Cette extension de son influence serait donc plutôt une façon de se constituer un glacis protecteur…
Tout à fait oui. Elle aboutit, non à prendre des initiatives mais à saisir des occasions. Ce n’est pas l’Iran qui a créé les Houthis, qui constituent un mouvement profondément endogène et auraient existé sans les Iraniens. Ces derniers ont peut-être donné des conseils tactiques, et les ont notamment alimenté en argent et en armes mais pas plus que les Saoudiens n’alimentaient eux les factions adverses. Ce n’est pas eux qui ont créé les chaos syrien et iranien, mais à partir du moment où il y avait des situations déstabilisantes y compris pour eux-mêmes, ils éprouvaient le besoin d’intervenir et par là même d’étendre leur influence.
Obama aura en effet eu de la suite dans les idées depuis sa campagne électorale de 2008 quand il a dit qu’il fallait engager un effort en direction de l’Iran.
Ces actions ne dépassent-elles pas leurs moyens ?

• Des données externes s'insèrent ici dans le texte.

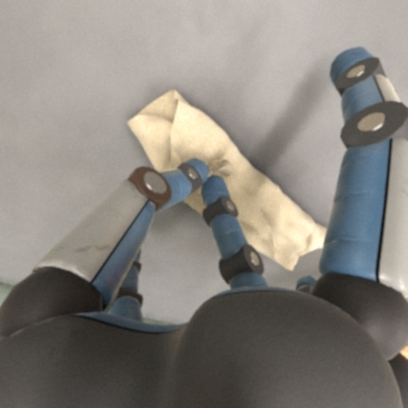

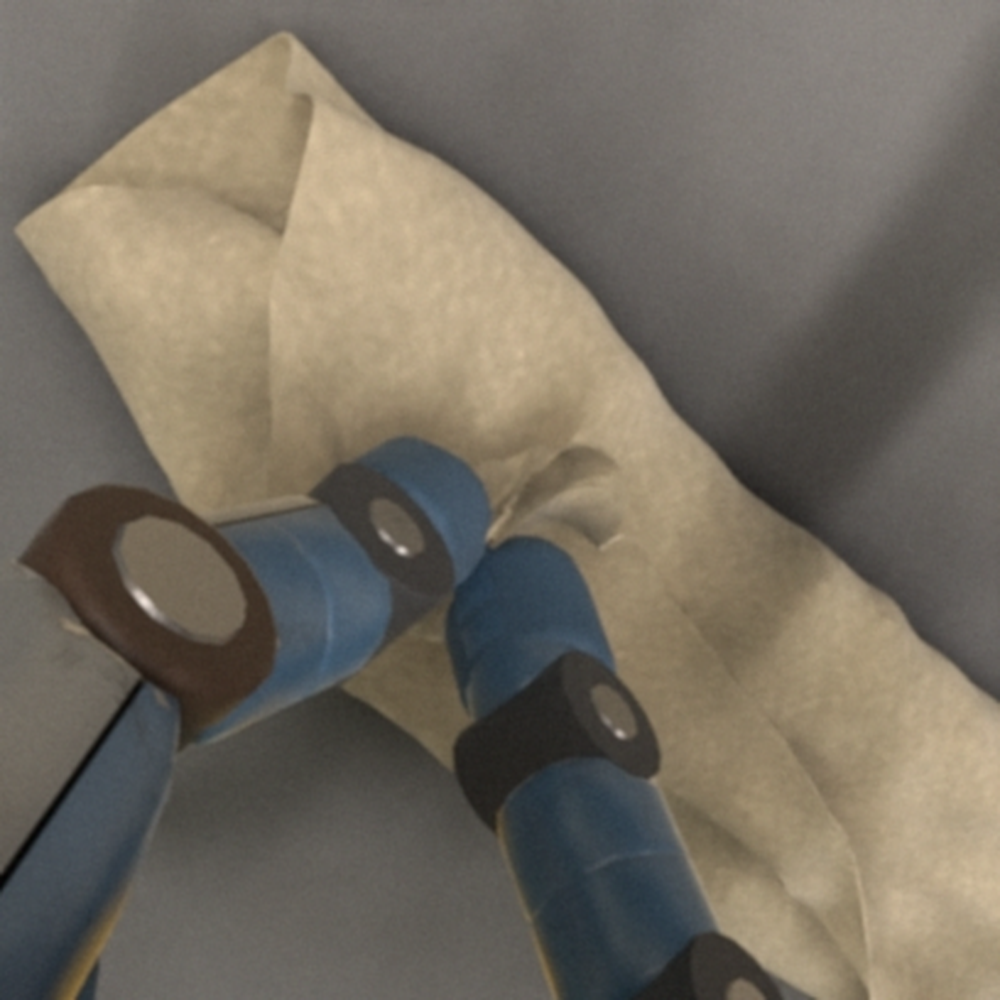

C’est ce qu’on dit quelques fois, que l’Iran risque d’en faire trop, qu’il pourrait se fatiguer, s’user. C’est possible. Le soutien à Assad doit leur coûter cher, le Hezbollah et l’aide aux Irakiens et aux Palestiniens également. Les Houthis représentent un investissement beaucoup plus léger. Mais pour le moment, bien qu’ils aient aussi des problèmes de gestion économique dus aux sanctions, ils tiennent à peu près le coup : on ne les sent pas au bord du gouffre.
Côté américain, doit-on ce rapprochement à la volonté d’Obama de laisser sa griffe diplomatique ?
Obama aura en effet eu de la suite dans les idées depuis sa campagne électorale de 2008 quand il a dit qu’il fallait engager un effort en direction de l’Iran. En 2009, cet effort a été entravé parce que l’Iran a été pris dans la tourmente du mouvement vert et de la répression du mouvement vert. Il avait essayé de faire quelques avancées au printemps 2009 mais avait été très freiné par Hilary Clinton. Puis il a choisi Kerry, un Secrétaire d’État beaucoup plus proche de ses vues et il a pu, en tandem avec lui, aller jusqu’au bout de sa vision des choses, reprendre contact avec l’Iran, des contacts secrets grâce à Oman et faire les choix difficiles qui permettaient d’ouvrir une négociation sérieuse. Renoncer en particulier à obtenir, conformément à la doctrine américaine, le "regime change" et reconnaître la légitimité du programme nucléaire civil iranien. À partir du moment où il faisait ce choix, le terrain s’ouvrait et il était possible de négocier.